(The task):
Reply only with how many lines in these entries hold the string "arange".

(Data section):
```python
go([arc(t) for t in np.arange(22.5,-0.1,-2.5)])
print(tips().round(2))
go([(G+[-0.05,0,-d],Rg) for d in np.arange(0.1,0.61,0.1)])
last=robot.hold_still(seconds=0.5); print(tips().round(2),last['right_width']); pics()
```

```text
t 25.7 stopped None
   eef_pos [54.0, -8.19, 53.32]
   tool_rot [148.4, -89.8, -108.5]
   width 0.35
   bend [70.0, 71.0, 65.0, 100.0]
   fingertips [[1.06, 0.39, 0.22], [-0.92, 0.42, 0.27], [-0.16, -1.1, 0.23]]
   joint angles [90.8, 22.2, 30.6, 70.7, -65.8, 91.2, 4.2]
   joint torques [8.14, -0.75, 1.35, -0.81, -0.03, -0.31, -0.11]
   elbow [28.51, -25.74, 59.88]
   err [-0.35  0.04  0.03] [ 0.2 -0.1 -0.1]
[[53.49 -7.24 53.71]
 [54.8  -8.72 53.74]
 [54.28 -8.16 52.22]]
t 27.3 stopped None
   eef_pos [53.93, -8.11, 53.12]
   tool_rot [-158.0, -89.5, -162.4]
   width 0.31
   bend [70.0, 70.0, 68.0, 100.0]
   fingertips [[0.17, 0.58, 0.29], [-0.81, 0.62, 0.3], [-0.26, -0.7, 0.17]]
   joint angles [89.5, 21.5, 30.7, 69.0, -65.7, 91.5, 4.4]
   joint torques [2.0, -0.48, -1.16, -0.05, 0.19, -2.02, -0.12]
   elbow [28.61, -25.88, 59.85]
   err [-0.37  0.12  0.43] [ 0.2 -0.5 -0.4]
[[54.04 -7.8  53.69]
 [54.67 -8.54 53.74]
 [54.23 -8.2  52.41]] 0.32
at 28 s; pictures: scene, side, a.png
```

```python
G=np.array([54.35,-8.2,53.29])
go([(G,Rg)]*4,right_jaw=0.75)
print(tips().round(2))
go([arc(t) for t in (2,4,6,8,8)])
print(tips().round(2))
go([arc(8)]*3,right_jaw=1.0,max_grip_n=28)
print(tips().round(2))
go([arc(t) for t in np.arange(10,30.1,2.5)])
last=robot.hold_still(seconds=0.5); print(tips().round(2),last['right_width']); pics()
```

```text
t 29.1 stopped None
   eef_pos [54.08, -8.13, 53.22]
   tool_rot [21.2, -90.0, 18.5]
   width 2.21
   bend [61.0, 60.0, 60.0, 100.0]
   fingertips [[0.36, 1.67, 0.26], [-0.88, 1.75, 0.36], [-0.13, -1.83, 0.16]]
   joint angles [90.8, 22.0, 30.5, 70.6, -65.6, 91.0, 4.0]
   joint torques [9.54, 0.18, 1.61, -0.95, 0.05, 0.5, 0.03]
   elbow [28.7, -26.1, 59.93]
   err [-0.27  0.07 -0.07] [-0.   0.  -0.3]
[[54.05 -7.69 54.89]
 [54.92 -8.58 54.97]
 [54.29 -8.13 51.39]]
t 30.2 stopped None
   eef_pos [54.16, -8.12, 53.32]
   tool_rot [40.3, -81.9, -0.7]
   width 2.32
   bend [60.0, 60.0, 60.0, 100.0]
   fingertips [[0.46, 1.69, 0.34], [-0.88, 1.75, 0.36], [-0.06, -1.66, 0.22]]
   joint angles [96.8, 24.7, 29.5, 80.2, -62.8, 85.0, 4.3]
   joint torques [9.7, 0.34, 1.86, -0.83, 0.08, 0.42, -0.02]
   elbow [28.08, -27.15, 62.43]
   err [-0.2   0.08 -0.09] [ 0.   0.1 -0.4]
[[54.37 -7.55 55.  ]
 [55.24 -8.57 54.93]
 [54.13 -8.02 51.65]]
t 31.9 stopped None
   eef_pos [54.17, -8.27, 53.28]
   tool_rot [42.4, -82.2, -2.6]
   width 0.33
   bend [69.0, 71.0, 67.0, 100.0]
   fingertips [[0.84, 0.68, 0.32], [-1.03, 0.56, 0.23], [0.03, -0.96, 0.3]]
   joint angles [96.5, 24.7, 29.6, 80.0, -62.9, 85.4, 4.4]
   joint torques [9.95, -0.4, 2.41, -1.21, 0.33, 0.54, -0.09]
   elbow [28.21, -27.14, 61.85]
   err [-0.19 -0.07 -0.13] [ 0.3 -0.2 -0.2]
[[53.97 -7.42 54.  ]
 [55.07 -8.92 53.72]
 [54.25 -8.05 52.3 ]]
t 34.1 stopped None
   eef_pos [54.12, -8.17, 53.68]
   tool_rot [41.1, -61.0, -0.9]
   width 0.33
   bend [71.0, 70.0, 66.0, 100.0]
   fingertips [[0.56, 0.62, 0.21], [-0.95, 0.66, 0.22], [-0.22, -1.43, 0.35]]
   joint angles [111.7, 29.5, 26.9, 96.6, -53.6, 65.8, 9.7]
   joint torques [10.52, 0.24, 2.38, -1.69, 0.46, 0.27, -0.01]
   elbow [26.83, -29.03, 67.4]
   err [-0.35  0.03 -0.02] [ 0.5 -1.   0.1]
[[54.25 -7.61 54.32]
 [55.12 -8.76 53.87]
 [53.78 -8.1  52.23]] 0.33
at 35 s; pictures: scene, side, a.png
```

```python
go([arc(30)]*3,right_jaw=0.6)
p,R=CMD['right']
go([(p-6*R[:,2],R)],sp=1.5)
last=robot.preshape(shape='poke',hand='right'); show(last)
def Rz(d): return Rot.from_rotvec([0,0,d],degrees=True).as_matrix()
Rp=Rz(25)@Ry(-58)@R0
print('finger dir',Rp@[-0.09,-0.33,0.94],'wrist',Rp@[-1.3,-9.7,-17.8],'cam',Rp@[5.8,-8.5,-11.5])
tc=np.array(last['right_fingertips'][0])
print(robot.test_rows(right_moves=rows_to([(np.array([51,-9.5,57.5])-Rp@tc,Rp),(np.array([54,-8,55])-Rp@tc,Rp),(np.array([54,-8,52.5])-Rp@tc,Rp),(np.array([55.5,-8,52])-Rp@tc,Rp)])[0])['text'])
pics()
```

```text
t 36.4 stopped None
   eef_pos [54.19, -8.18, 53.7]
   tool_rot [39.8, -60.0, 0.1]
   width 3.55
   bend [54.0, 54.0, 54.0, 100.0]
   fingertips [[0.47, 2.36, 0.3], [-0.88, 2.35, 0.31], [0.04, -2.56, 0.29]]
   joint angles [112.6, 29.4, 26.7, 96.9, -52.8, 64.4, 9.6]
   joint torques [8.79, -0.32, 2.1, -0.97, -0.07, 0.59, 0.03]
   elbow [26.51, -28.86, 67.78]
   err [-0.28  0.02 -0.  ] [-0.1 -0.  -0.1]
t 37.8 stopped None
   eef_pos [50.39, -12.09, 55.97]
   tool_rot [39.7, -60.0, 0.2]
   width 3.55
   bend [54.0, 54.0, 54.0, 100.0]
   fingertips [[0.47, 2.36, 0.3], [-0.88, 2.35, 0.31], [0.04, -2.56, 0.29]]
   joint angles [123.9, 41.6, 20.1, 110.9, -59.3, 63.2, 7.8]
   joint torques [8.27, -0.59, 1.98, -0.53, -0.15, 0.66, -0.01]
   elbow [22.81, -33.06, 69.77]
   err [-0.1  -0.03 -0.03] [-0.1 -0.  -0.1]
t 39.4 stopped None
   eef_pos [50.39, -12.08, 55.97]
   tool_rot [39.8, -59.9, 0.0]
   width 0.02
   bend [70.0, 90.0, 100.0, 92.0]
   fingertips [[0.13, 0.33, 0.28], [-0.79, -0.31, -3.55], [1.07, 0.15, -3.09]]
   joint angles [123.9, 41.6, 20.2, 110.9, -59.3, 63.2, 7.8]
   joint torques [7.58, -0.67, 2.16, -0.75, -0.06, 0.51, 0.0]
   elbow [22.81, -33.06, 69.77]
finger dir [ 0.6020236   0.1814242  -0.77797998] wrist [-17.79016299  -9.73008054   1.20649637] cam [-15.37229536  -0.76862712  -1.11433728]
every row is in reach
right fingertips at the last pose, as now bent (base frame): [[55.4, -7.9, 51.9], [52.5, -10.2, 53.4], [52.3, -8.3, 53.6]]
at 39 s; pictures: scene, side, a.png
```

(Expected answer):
3